Planet Puppet

TLC (Teaching and Learning College)

Planet Puppet

December 26, 2024 at 08:30PM

Ventriloquism isn’t the audience draw it used to be—anomalies like Jeff Dunham notwithstanding—but as a spectacle worthy of a gonzo approach, it remains almost unbelievably fertile. Mina Tavakoli visits the tradition’s biggest convention (in Kentucky, of all places) and returns with one of those stories you wish you’d written but are all too happy to read. Offbeat, uncanny, and unforgettable.

The man with the chef’s hat and meatball puppet was barely registering his acquaintance, who was gesturing toward heaven with a puppet in the shape of an ear of corn. That was Job, the unlucky cob. The man in the chef’s hat bore Meatball, a loud Italian American meatball who calmed hospital patients and veterans through a nest of spaghetti. Just past the gurgle of the lobby fountain was Barbie Q. Chicken, a 4-year-old bird who was both Broadway prima donna and antibullying activist.
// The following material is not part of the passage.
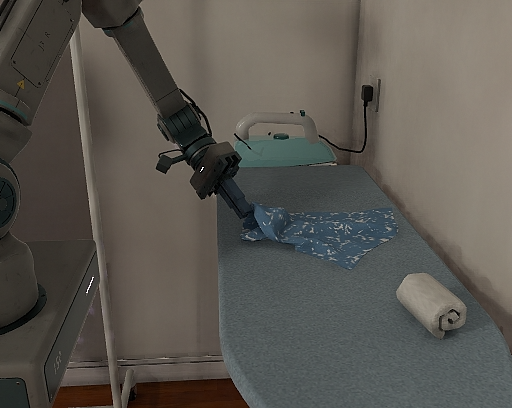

Beside the wall of potted plants was Danny, an underweight and barefoot hillbilly from the mountains of West Virginia, and further beyond him was Herman the Worm (pronounced “Hoiman Da Woim”), a cross-eyed caterpillar made out of a dryer vent hose. Beep, a monkey, was kitty-corner, behind me were Doodle the toad and the handsomely breasted showgirl Miss Trixie, and now approaching with tensed biceps was Rocco, the muscular pit bull from Staten Island. Each was, and I understand that this sounds stupid, tremendously human: some had that sort of vaporizing charisma; some, one could tell, had the limper, more sheepish personalities of those whose lives are defined by long stretches of extreme silence. As the lobby mushroomed with figures of felt, wood, and PVC tubing, they formed a great chorus of flopsy and glabrous creatures that would not shut up.